I was a bit worried about this method initially. How would I manage my time if users could call me at any point? What if I forgot to record all that I noticed on the call? What if I wasn’t prepared for the interaction, and users asked me questions I didn’t know the answer to?
These are legitimate things to consider and plan for, and it was a bit disruptive to the rest of my work, but all in all I think it was worth trying out a new method. It helped the team separate usability issues that were only observed when a user interacted with the service for the first time, compared to issues that persisted over time. Both are important to address but, when working to time pressures, this nuance helped us prioritise more effectively. It also allowed me to gather more organic feedback from users, reducing the bias often found in moderated sessions. Finally, I think building a relationship with these people allowed for a more honest conversation about the service and what needed improving before scaling nationally. So, in the end, not that scary and pretty helpful!
Just Enough Research by Erika Hall is a must read for any User Researcher. I find it gives really practical advice for delivering good quality research under time pressure. It challenges the idea that for research to be quick, you must give up on rigour, when that’s just not true. Instead, it’s about recognising and communicating biases and caveats, setting realistic expectations for what can be achieved in a certain period, and using a variety of tools to aid the research process. Dictation, for example — I started applying for permits to take my laptop into prisons to record the audio of our sessions, rather than having to analyse page upon page of handwritten notes later.

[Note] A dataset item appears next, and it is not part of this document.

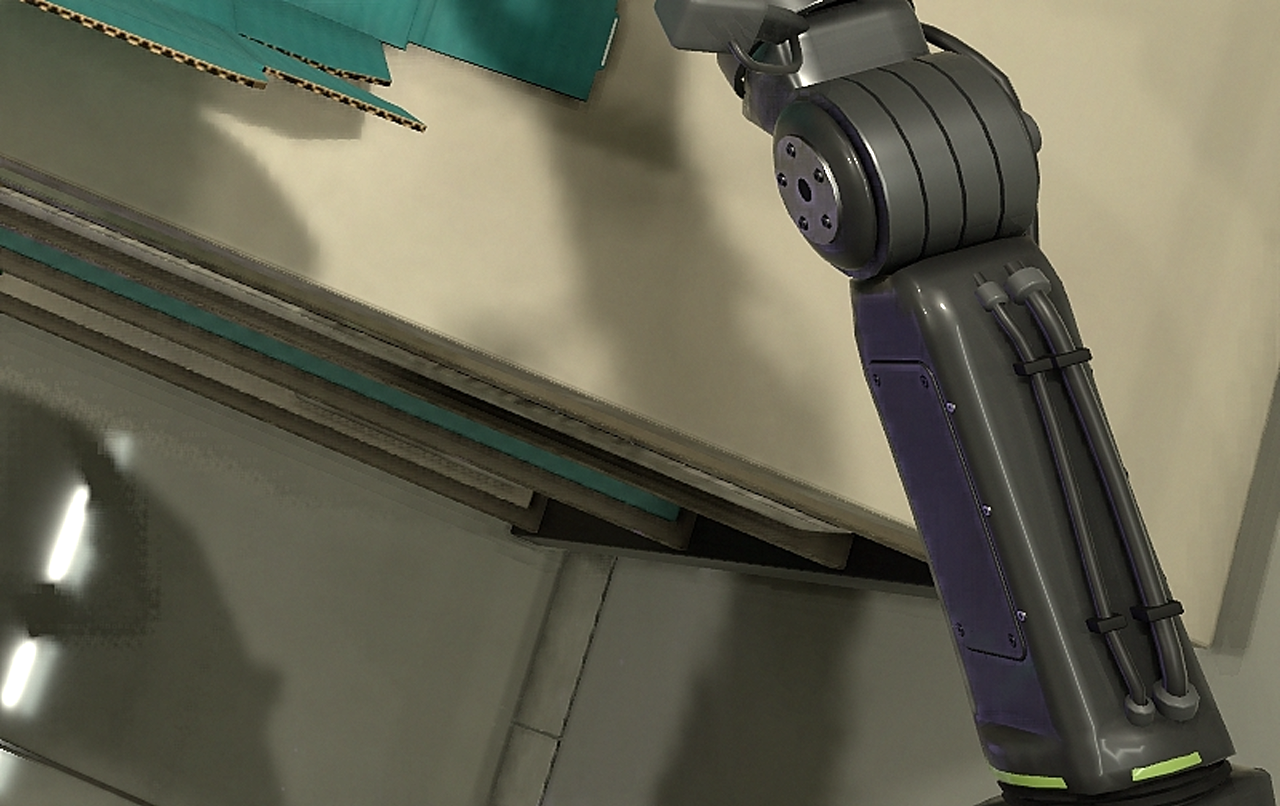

Being pragmatic, or doing just enough research, also involves the difficult step of knowing when to stop. Once we felt we knew ‘enough’ about a topic, or enough for right now, we moved on. If we learned that a feature wasn’t meeting user needs, we’d scrap it. I suspect all User Researchers would agree this is a crucial part of iterative, user-centered working, but I went a step further in this project, and this might be a bit controversial…but I said I’d be brave and try new things, so here we go.
In a usability round, if a design component or piece of content was performing particularly badly in the first few sessions, I would discuss this with my Interaction Designer and Content Designer, and we might decide to iterate in-round for future participants. This seemed to work quite well, especially when we knew it was unlikely that we’d get another shot at testing this feature. Although the total number of users testing a particular design may have been fewer, we were still gathering feedback, still iterating and responding to that feedback, and I think what we got from this approach was valuable. The triangulation of methods — particularly reviewing support tickets and reading survey responses — also helped to reassure me that we’d done just enough research in these cases, as the problems our new designs were trying to solve stopped coming up.

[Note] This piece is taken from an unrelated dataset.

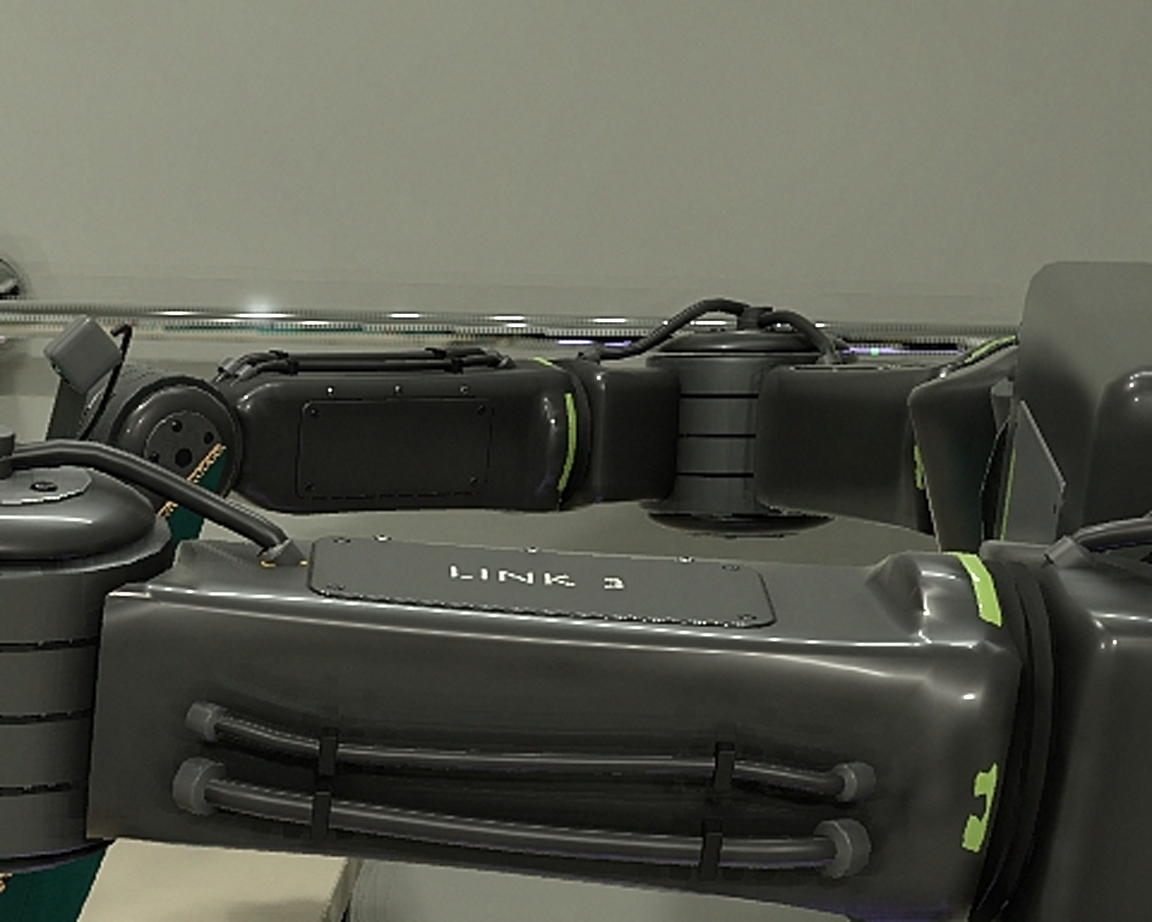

If I was doing this project again, I would do some things differently. Even though we would have always needed to scale quite quickly, we could have started with an even smaller private beta — perhaps one probation office and one prison — to identify major usability issues before rolling out further. I would have worked with a Performance Analyst to set baseline metrics to track and measure user behaviour at the offset. I would have sought out more unmoderated feedback routes, for example heat-mapping. But overall, I’m proud of the service we delivered, and how user research helped the team to quickly scale a more effective service for prison and probation staff, as well as the people leaving prison on licence.